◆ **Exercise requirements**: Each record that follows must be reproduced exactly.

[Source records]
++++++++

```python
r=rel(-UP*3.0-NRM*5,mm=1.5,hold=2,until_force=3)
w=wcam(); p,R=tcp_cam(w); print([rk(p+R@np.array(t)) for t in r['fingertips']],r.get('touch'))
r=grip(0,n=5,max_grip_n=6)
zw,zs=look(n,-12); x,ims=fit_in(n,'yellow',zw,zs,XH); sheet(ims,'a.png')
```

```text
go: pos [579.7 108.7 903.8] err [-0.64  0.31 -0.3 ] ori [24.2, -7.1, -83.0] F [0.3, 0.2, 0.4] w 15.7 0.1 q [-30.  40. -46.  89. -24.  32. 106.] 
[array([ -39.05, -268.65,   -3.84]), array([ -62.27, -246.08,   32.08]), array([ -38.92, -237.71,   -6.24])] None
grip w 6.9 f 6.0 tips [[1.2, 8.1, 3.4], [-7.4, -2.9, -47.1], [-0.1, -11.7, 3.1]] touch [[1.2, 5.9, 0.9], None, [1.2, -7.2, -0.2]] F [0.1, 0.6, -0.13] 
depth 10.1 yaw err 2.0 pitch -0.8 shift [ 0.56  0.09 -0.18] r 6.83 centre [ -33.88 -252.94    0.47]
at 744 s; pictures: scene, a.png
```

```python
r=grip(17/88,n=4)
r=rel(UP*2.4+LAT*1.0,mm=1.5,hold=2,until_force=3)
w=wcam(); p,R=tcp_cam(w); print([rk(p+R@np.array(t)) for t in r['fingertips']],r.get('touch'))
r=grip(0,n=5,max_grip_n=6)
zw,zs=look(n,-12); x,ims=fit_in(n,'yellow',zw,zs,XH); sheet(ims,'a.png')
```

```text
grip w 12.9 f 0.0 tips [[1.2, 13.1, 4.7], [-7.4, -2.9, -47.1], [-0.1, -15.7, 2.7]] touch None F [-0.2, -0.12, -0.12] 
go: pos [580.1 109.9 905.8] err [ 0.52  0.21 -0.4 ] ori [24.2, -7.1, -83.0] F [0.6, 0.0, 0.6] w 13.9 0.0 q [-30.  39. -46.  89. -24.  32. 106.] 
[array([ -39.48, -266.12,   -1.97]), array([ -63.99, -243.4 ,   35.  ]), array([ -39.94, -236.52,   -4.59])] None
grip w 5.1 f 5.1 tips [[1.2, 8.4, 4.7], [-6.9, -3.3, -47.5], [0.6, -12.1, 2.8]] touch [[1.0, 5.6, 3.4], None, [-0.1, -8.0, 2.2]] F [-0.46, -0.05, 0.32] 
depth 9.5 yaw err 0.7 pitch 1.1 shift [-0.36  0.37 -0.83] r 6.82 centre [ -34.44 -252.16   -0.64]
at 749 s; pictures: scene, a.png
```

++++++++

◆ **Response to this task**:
```python
r=rel(-UP*3.0-NRM*5,mm=1.5,hold=2,until_force=3)
w=wcam(); p,R=tcp_cam(w); print([rk(p+R@np.array(t)) for t in r['fingertips']],r.get('touch'))
r=grip(0,n=5,max_grip_n=6)
zw,zs=look(n,-12); x,ims=fit_in(n,'yellow',zw,zs,XH); sheet(ims,'a.png')
```

```text
go: pos [579.7 108.7 903.8] err [-0.64  0.31 -0.3 ] ori [24.2, -7.1, -83.0] F [0.3, 0.2, 0.4] w 15.7 0.1 q [-30.  40. -46.  89. -24.  32. 106.] 
[array([ -39.05, -268.65,   -3.84]), array([ -62.27, -246.08,   32.08]), array([ -38.92, -237.71,   -6.24])] None
grip w 6.9 f 6.0 tips [[1.2, 8.1, 3.4], [-7.4, -2.9, -47.1], [-0.1, -11.7, 3.1]] touch [[1.2, 5.9, 0.9], None, [1.2, -7.2, -0.2]] F [0.1, 0.6, -0.13] 
depth 10.1 yaw err 2.0 pitch -0.8 shift [ 0.56  0.09 -0.18] r 6.83 centre [ -33.88 -252.94    0.47]
at 744 s; pictures: scene, a.png
```

```python
r=grip(17/88,n=4)
r=rel(UP*2.4+LAT*1.0,mm=1.5,hold=2,until_force=3)
w=wcam(); p,R=tcp_cam(w); print([rk(p+R@np.array(t)) for t in r['fingertips']],r.get('touch'))
r=grip(0,n=5,max_grip_n=6)
zw,zs=look(n,-12); x,ims=fit_in(n,'yellow',zw,zs,XH); sheet(ims,'a.png')
```

```text
grip w 12.9 f 0.0 tips [[1.2, 13.1, 4.7], [-7.4, -2.9, -47.1], [-0.1, -15.7, 2.7]] touch None F [-0.2, -0.12, -0.12] 
go: pos [580.1 109.9 905.8] err [ 0.52  0.21 -0.4 ] ori [24.2, -7.1, -83.0] F [0.6, 0.0, 0.6] w 13.9 0.0 q [-30.  39. -46.  89. -24.  32. 106.] 
[array([ -39.48, -266.12,   -1.97]), array([ -63.99, -243.4 ,   35.  ]), array([ -39.94, -236.52,   -4.59])] None
grip w 5.1 f 5.1 tips [[1.2, 8.4, 4.7], [-6.9, -3.3, -47.5], [0.6, -12.1, 2.8]] touch [[1.0, 5.6, 3.4], None, [-0.1, -8.0, 2.2]] F [-0.46, -0.05, 0.32] 
depth 9.5 yaw err 0.7 pitch 1.1 shift [-0.36  0.37 -0.83] r 6.82 centre [ -34.44 -252.16   -0.64]
at 749 s; pictures: scene, a.png
```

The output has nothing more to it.